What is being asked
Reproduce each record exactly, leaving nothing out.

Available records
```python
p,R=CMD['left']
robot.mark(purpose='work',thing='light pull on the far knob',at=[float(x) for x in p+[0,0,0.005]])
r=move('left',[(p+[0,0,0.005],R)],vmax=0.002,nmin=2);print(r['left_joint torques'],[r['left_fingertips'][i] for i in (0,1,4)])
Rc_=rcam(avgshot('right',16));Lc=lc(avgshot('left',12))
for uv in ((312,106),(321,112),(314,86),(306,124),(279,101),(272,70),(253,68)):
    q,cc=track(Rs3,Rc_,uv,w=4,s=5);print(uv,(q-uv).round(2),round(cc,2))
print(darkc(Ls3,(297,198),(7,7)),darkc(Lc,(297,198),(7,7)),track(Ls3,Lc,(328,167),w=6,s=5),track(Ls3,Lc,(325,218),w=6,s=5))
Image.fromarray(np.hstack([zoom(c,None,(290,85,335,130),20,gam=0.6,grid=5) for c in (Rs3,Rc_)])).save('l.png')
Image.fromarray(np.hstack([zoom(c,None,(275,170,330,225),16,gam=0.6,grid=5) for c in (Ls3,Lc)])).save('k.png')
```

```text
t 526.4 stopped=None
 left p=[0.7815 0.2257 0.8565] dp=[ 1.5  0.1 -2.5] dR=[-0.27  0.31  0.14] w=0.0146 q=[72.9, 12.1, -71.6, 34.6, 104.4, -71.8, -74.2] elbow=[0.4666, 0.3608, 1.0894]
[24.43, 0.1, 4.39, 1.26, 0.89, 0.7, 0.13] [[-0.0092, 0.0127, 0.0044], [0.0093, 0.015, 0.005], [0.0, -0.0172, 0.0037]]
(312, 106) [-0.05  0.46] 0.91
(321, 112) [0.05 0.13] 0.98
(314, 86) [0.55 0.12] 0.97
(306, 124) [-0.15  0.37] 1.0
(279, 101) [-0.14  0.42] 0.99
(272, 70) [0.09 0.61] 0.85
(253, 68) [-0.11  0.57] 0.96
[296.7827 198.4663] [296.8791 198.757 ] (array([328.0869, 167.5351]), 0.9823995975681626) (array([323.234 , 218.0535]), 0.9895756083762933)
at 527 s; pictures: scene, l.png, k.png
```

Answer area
```python
p,R=CMD['left']
robot.mark(purpose='work',thing='light pull on the far knob',at=[float(x) for x in p+[0,0,0.005]])
r=move('left',[(p+[0,0,0.005],R)],vmax=0.002,nmin=2);print(r['left_joint torques'],[r['left_fingertips'][i] for i in (0,1,4)])
Rc_=rcam(avgshot('right',16));Lc=lc(avgshot('left',12))
for uv in ((312,106),(321,112),(314,86),(306,124),(279,101),(272,70),(253,68)):
    q,cc=track(Rs3,Rc_,uv,w=4,s=5);print(uv,(q-uv).round(2),round(cc,2))
print(darkc(Ls3,(297,198),(7,7)),darkc(Lc,(297,198),(7,7)),track(Ls3,Lc,(328,167),w=6,s=5),track(Ls3,Lc,(325,218),w=6,s=5))
Image.fromarray(np.hstack([zoom(c,None,(290,85,335,130),20,gam=0.6,grid=5) for c in (Rs3,Rc_)])).save('l.png')
Image.fromarray(np.hstack([zoom(c,None,(275,170,330,225),16,gam=0.6,grid=5) for c in (Ls3,Lc)])).save('k.png')
```

```text
t 526.4 stopped=None
 left p=[0.7815 0.2257 0.8565] dp=[ 1.5  0.1 -2.5] dR=[-0.27  0.31  0.14] w=0.0146 q=[72.9, 12.1, -71.6, 34.6, 104.4, -71.8, -74.2] elbow=[0.4666, 0.3608, 1.0894]
[24.43, 0.1, 4.39, 1.26, 0.89, 0.7, 0.13] [[-0.0092, 0.0127, 0.0044], [0.0093, 0.015, 0.005], [0.0, -0.0172, 0.0037]]
(312, 106) [-0.05  0.46] 0.91
(321, 112) [0.05 0.13] 0.98
(314, 86) [0.55 0.12] 0.97
(306, 124) [-0.15  0.37] 1.0
(279, 101) [-0.14  0.42] 0.99
(272, 70) [0.09 0.61] 0.85
(253, 68) [-0.11  0.57] 0.96
[296.7827 198.4663] [296.8791 198.757 ] (array([328.0869, 167.5351]), 0.9823995975681626) (array([323.234 , 218.0535]), 0.9895756083762933)
at 527 s; pictures: scene, l.png, k.png
```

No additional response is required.